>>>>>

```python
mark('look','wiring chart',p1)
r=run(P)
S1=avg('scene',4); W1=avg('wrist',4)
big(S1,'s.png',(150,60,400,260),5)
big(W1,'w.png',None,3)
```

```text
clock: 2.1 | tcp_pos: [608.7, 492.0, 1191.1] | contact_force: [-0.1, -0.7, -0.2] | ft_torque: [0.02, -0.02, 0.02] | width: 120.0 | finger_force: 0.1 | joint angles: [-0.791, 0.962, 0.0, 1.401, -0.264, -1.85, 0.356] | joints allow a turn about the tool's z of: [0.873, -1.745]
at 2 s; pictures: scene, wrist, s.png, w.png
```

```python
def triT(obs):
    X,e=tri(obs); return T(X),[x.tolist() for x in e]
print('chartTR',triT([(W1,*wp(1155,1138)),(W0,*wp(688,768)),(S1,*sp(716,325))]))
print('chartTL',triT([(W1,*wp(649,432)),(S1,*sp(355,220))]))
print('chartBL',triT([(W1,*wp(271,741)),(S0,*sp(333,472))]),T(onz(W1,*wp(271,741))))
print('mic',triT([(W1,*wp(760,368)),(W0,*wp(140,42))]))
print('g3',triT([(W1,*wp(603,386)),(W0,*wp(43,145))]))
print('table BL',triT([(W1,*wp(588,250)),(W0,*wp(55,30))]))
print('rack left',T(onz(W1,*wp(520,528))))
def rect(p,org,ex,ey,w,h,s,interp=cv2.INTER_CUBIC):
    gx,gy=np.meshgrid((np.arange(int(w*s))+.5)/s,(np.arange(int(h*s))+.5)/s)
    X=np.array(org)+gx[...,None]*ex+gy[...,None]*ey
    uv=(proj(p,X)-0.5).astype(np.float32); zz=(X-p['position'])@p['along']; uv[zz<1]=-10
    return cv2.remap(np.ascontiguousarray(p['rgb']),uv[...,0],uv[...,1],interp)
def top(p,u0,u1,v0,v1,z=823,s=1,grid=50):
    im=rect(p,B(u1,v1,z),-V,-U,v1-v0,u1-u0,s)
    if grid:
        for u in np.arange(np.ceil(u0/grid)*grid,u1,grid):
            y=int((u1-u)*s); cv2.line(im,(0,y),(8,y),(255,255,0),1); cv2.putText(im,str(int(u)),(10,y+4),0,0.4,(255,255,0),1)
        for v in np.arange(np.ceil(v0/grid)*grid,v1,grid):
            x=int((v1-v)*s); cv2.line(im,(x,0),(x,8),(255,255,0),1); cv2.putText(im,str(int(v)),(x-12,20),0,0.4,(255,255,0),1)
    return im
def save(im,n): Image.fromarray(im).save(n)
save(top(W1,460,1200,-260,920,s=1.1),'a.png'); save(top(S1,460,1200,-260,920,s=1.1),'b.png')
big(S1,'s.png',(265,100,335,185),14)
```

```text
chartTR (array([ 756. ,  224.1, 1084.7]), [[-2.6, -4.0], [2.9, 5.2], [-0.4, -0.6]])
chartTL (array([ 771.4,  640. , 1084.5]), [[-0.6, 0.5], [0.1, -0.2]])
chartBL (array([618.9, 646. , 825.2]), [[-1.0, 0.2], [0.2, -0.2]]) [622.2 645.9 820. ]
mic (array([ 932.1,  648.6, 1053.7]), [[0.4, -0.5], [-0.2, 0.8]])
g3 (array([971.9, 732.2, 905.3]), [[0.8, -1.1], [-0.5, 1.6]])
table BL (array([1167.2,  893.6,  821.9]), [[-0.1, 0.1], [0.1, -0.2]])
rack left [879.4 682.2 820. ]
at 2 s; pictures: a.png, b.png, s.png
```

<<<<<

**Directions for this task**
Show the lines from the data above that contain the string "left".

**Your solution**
print('rack left',T(onz(W1,*wp(520,528))))
rack left [879.4 682.2 820. ]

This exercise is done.